PEPPOL (Pan-European Public Procurement On-Line) ist der internationale Standard für den elektronischen Austausch von Geschäftsdokumenten – von Rechnungen über Bestellungen bis hin zu Lieferscheinen. Ursprünglich als EU-Initiative gestartet, ist PEPPOL heute in über 90 Ländern etabliert und bildet das Rückgrat moderner e-Invoicing-Prozesse im öffentlichen und privaten Sektor. Das Ziel: einheitliche, sichere und automatisierte Kommunikation zwischen Unternehmen und Behörden – unabhängig von nationalen Formaten oder individuellen IT-Systemen.
Wie funktioniert PEPPOL?
Die Architektur von PEPPOL basiert auf einem klar definierten Modell für den Datenaustausch:
Vier-Ecken-Modell (aktuell):
Sender und Empfänger kommunizieren über jeweils ihren zertifizierten Access Point. Diese Infrastruktur sorgt für sichere, verschlüsselte und standardisierte Übertragung von Dokumenten.

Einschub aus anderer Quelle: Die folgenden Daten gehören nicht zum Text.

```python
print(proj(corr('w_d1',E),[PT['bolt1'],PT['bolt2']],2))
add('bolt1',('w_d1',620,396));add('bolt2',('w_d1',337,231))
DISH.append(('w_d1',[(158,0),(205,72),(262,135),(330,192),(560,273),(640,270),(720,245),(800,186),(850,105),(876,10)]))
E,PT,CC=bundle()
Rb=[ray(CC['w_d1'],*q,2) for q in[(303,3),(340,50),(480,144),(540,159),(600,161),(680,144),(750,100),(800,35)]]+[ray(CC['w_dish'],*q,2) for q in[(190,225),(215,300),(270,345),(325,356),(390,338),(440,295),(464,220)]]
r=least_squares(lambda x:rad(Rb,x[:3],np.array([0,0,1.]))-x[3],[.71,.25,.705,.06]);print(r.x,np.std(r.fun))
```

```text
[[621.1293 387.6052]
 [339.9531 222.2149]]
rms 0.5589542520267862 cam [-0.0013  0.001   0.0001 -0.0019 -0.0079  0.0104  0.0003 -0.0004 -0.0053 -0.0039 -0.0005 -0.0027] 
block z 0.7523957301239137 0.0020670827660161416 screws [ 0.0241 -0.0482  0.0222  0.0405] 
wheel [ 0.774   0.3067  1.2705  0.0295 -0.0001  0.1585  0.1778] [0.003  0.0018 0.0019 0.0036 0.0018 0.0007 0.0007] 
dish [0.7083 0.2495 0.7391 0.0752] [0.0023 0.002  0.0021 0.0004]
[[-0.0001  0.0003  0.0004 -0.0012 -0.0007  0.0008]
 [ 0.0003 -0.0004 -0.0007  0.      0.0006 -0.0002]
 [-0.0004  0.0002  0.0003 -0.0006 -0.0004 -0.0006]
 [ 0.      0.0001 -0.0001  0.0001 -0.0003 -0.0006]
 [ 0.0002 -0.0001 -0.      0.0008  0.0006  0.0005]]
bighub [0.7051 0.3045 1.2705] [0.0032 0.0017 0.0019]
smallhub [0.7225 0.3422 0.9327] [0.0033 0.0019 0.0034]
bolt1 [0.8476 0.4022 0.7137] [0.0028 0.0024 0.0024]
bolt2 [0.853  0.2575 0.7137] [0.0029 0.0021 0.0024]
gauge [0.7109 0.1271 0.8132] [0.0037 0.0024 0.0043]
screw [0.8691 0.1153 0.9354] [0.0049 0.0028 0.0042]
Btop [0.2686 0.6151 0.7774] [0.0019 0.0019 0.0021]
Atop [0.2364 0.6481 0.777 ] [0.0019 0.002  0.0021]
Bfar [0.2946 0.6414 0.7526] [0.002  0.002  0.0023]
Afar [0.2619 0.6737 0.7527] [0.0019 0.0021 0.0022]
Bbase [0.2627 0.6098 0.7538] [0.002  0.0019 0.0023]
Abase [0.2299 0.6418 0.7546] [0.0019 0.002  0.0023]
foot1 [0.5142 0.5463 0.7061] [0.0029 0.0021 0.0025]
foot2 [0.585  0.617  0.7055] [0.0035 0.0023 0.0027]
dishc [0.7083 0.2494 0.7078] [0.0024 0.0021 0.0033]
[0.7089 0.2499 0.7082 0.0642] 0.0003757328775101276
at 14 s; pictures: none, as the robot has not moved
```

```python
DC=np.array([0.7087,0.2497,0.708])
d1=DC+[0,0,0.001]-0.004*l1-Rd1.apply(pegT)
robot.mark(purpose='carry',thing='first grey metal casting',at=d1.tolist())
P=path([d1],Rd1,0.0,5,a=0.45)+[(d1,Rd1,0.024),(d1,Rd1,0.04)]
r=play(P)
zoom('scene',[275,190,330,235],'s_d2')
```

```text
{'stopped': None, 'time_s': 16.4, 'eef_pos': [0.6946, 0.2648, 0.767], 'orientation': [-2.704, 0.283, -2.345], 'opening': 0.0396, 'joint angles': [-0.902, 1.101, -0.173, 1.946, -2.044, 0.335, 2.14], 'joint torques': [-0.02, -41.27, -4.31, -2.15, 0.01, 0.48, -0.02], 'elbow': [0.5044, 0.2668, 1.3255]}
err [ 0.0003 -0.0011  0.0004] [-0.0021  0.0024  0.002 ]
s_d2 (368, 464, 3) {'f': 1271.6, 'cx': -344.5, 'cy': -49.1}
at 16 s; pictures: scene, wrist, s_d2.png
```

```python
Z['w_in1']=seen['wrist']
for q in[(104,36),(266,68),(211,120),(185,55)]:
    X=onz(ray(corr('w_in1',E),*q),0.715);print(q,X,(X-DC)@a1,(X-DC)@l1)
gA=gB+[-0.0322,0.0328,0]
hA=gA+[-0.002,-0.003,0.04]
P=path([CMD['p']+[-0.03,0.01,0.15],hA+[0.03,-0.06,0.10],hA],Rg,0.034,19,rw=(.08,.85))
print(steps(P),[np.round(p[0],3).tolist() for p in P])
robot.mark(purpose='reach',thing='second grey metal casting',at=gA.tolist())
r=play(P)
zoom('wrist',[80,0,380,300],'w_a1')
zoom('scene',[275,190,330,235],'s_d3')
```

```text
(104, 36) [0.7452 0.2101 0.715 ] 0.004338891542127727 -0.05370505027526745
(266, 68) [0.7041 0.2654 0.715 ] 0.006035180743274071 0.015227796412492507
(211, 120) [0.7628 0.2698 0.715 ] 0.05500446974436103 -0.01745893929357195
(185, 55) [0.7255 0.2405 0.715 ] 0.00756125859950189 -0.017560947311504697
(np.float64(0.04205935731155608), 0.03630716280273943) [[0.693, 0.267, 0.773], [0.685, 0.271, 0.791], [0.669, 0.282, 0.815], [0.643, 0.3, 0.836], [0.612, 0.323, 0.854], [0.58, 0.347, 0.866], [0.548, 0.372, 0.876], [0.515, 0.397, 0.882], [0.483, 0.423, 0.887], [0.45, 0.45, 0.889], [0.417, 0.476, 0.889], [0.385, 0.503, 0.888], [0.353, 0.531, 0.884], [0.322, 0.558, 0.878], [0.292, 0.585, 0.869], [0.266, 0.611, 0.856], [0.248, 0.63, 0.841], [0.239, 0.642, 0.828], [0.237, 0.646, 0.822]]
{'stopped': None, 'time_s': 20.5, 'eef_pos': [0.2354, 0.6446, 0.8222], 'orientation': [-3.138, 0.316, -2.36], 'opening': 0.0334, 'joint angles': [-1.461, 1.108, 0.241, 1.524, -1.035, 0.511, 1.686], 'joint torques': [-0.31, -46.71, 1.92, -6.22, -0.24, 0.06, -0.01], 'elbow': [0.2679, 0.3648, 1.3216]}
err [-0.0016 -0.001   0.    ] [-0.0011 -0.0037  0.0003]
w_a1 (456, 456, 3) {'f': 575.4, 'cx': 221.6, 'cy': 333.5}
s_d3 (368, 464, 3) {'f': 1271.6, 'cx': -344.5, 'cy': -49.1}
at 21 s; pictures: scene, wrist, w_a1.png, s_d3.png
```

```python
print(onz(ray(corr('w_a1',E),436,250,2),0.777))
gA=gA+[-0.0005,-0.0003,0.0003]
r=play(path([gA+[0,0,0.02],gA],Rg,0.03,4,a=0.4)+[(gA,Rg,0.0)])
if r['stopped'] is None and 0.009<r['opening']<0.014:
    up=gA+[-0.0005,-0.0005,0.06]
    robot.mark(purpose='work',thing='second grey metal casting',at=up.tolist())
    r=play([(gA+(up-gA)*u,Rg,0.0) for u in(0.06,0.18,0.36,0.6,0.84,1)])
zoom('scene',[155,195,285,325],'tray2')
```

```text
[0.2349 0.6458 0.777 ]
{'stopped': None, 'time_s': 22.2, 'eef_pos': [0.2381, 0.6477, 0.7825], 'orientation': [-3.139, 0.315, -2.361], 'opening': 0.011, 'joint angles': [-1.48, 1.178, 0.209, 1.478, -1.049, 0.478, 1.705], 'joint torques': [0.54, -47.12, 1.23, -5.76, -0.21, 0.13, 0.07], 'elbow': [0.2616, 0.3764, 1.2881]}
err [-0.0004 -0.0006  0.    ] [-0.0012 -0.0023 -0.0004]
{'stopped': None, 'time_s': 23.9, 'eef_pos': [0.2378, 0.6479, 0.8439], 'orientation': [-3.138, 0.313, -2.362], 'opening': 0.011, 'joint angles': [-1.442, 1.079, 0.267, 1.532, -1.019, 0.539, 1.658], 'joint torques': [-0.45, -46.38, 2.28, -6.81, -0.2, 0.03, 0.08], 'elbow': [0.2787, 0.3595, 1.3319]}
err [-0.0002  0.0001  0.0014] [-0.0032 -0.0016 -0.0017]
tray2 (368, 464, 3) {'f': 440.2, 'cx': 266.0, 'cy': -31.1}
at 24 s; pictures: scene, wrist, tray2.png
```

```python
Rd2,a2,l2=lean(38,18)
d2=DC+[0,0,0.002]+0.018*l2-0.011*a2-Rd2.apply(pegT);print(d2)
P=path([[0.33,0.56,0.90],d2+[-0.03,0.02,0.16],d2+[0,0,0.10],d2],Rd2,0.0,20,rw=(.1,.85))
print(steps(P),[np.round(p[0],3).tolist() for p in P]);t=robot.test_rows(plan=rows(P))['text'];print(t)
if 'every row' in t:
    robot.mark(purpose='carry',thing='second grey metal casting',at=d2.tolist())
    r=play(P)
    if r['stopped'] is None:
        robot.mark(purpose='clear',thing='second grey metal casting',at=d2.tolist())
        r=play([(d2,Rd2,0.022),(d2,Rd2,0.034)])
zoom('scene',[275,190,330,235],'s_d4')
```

Fünf-Ecken-Modell (zukünftig):
In Zukunft werden auch Steuerbehörden direkt eingebunden – für die Echtzeit-Übermittlung steuerrelevanter Daten und maximale Transparenz.

Bundesministerium des Innern und für Heimat (BMI). (o. D.). Peppol. E-Rechnung-Bund.de. Abgerufen am 15. Januar 2026, von https://www.e-rechnung-bund.de/faq/peppol/
one:ic als PEPPOL Access Point Provider
Als zertifizierter PEPPOL Access Point Provider integrieren wir den Datenaustausch nahtlos in Ihre bestehenden Prozesse.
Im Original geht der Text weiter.